Todo comenzó cuando una mañana compré el periódico, me había costado como cosa de un euro. No me fijé en la página de la primera plana, había en la fotografía principal los restos de lo que parecían ser una persona.
Era el espectáculo de lo grotesco, la degradación de la carne, sangre y más sangre… Abrí la siguiente página del diario, aparecieron todavía más detalles del atentado, ¡Viva la objetividad! ¡No faltaban mas detalles sangrientos y penosos!
Tire el periódico angustiado por las imágenes, cogí el mando del televisor y pulsé al azar una de las cadenas, eran las tres de la tarde, hora punta según las estadísticas televisivas, el autentico “Prime-Time”. Nada más aparecer las primeras imágenes volví a apreciar la misma imagen, la misma sangre, la misma carne destrozada a causa de una bomba de un atentado.
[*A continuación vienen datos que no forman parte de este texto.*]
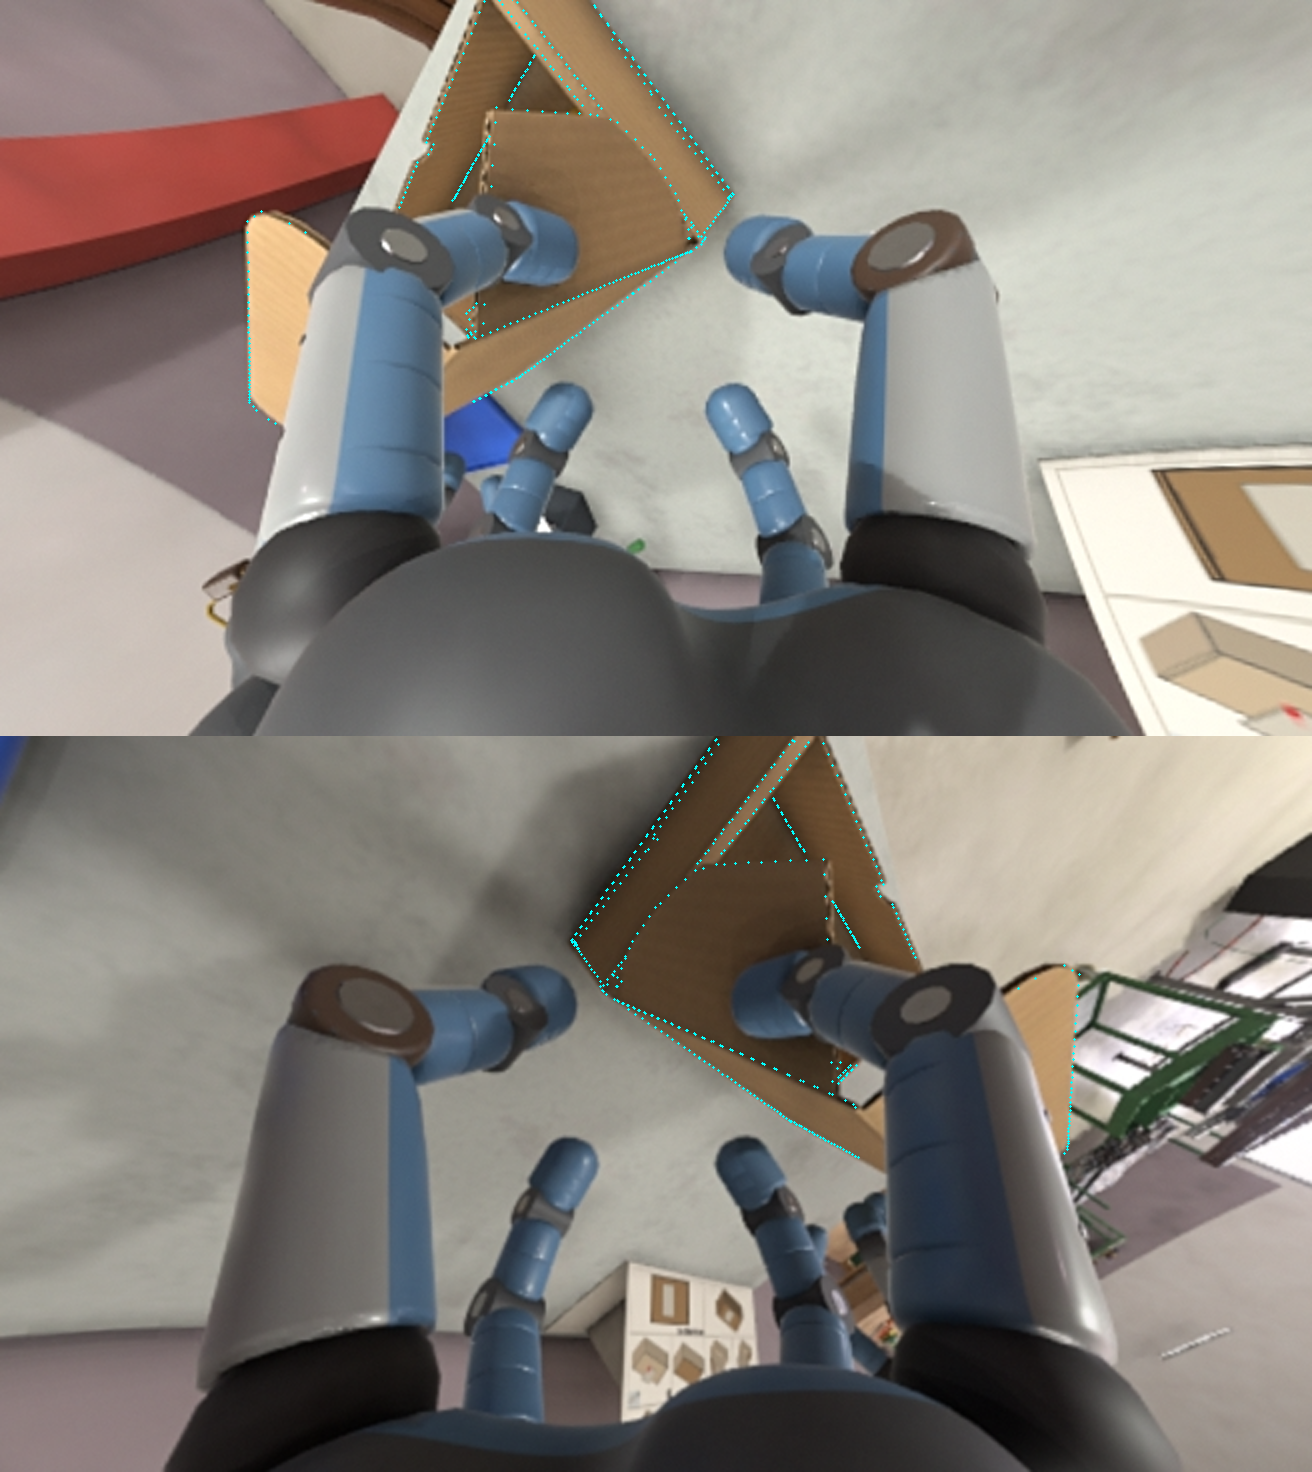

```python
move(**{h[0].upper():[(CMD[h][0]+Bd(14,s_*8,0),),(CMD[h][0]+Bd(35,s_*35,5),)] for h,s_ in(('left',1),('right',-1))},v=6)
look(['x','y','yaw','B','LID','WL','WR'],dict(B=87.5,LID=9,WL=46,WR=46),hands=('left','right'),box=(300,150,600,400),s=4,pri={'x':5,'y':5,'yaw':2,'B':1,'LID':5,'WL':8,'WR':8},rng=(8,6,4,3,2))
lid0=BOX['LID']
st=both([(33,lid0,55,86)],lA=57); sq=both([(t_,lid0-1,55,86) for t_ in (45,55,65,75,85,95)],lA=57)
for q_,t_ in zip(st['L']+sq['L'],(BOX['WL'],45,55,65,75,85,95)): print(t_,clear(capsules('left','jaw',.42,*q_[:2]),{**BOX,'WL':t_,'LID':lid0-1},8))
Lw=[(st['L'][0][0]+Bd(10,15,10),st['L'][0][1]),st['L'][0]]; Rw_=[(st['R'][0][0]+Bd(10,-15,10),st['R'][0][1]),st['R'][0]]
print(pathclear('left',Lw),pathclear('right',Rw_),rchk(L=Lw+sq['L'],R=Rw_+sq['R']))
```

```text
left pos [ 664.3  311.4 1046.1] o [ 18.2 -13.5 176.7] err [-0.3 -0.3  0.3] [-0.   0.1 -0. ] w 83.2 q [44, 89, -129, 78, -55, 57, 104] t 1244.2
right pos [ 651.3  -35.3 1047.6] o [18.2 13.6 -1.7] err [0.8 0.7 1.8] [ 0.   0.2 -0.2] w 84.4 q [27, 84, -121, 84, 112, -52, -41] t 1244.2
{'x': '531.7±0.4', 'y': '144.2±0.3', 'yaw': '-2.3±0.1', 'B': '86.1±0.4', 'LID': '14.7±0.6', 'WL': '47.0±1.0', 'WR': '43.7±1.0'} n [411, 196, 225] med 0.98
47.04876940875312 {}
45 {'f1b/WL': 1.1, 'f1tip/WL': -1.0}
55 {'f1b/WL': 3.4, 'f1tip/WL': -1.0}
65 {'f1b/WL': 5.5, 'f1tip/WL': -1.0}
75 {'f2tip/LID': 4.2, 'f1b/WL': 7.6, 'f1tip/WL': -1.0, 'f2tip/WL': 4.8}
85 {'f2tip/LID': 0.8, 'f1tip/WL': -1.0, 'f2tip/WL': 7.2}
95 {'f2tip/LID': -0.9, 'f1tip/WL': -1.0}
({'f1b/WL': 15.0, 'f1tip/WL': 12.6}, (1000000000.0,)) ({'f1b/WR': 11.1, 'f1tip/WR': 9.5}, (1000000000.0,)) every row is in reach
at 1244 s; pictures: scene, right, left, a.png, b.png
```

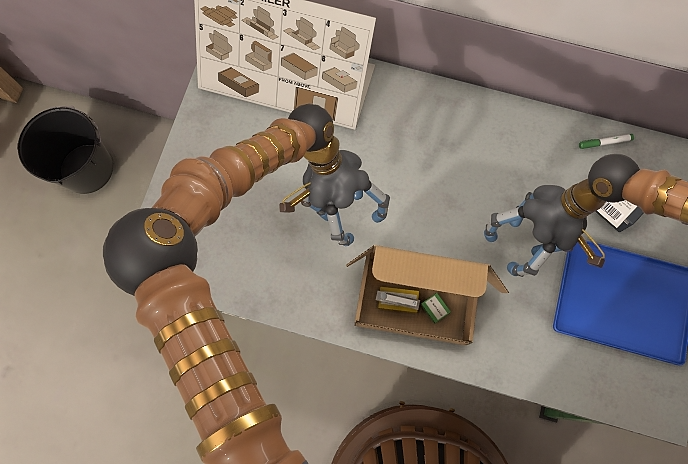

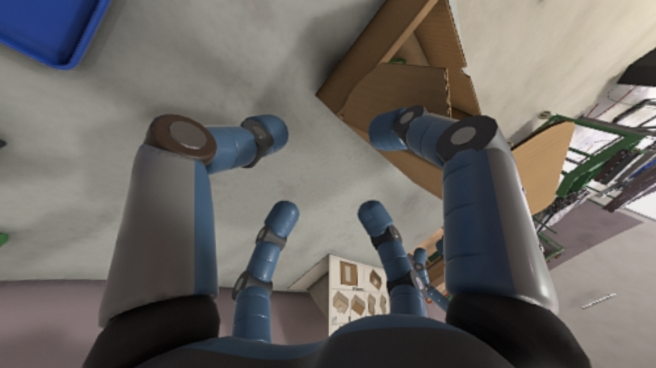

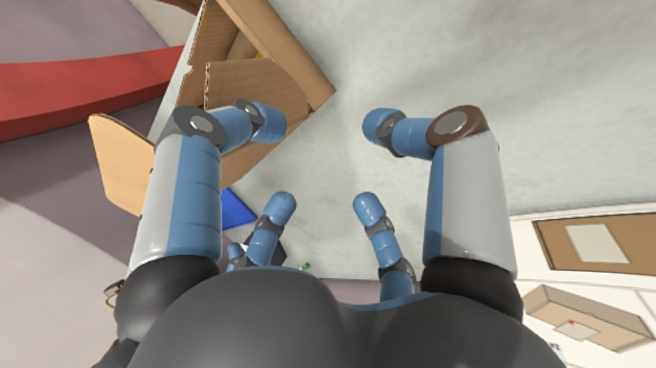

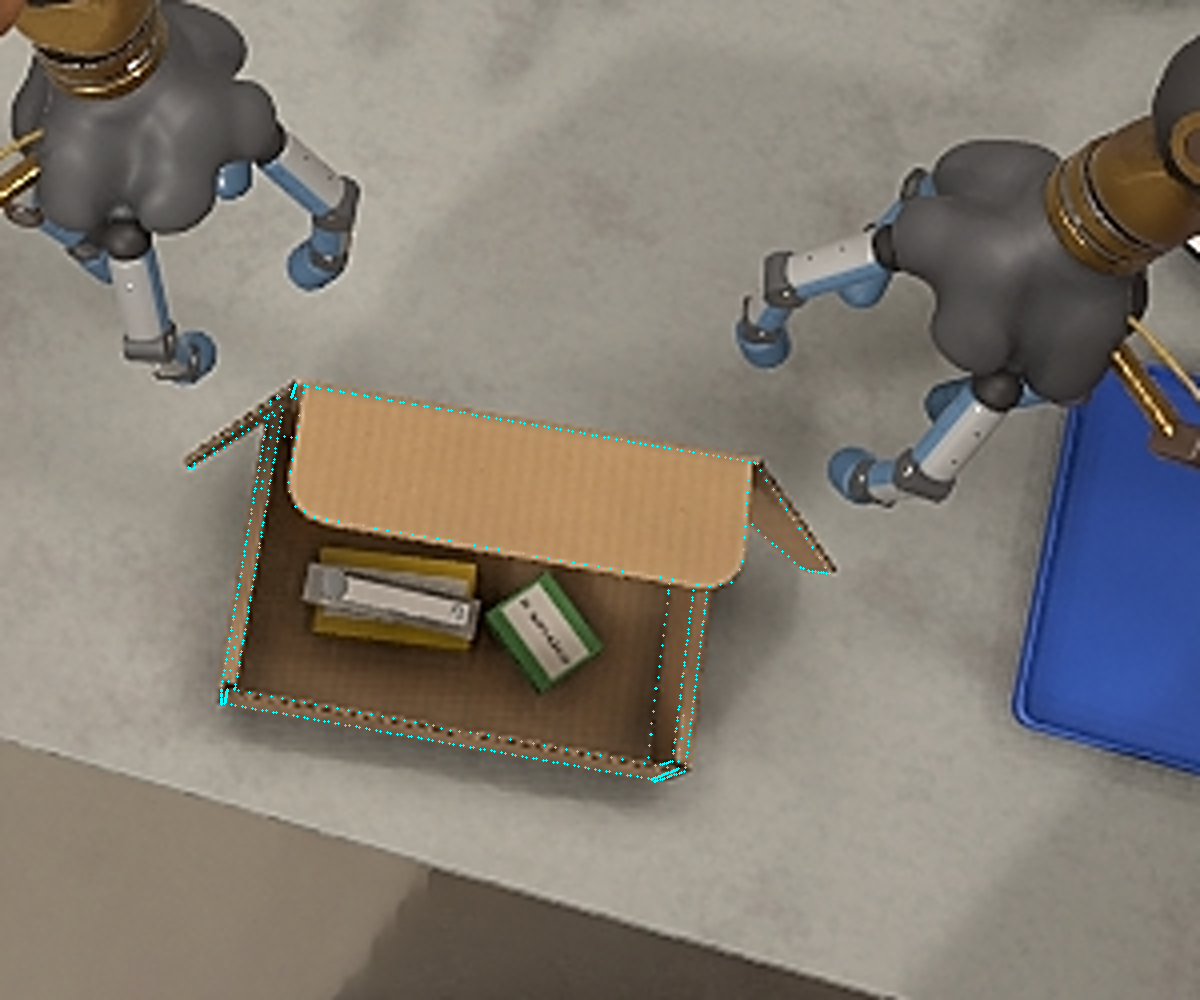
No podía reconocer lo que era: ¿niño, hombre, mujer, anciano? Que más da, ya había vuelto a ser victima de la objetividad tan imparable y desagradable, sólo que esta vez en movimiento y a todo color…

¿Se pueden contar las cosas de otra forma sin aplacar tanto a los detalles? ¿Hace falta tanta sangre para que nos hagamos una idea de lo que ha ocurrido?
Todas estas preguntas no se quien me las podría responder, un periodista, ya sea un redactor o un director de informativos me respondería: “Es lo que vende, la gente lo demanda y la audiencia o lectores suben”.
¿Acaso eso es una respuesta que justifique nuestra falta de escrúpulos generada por este tipo de acontecimientos?
Tampoco pido que vivamos en un mundo feliz de fantasía que ya escribió en la magnifica obra de Aldous Huxley. No hay solución todo empezó así y así acabará, todos victimas del nacimiento del nuevo sensacionalismo apadrinado por las hardnews.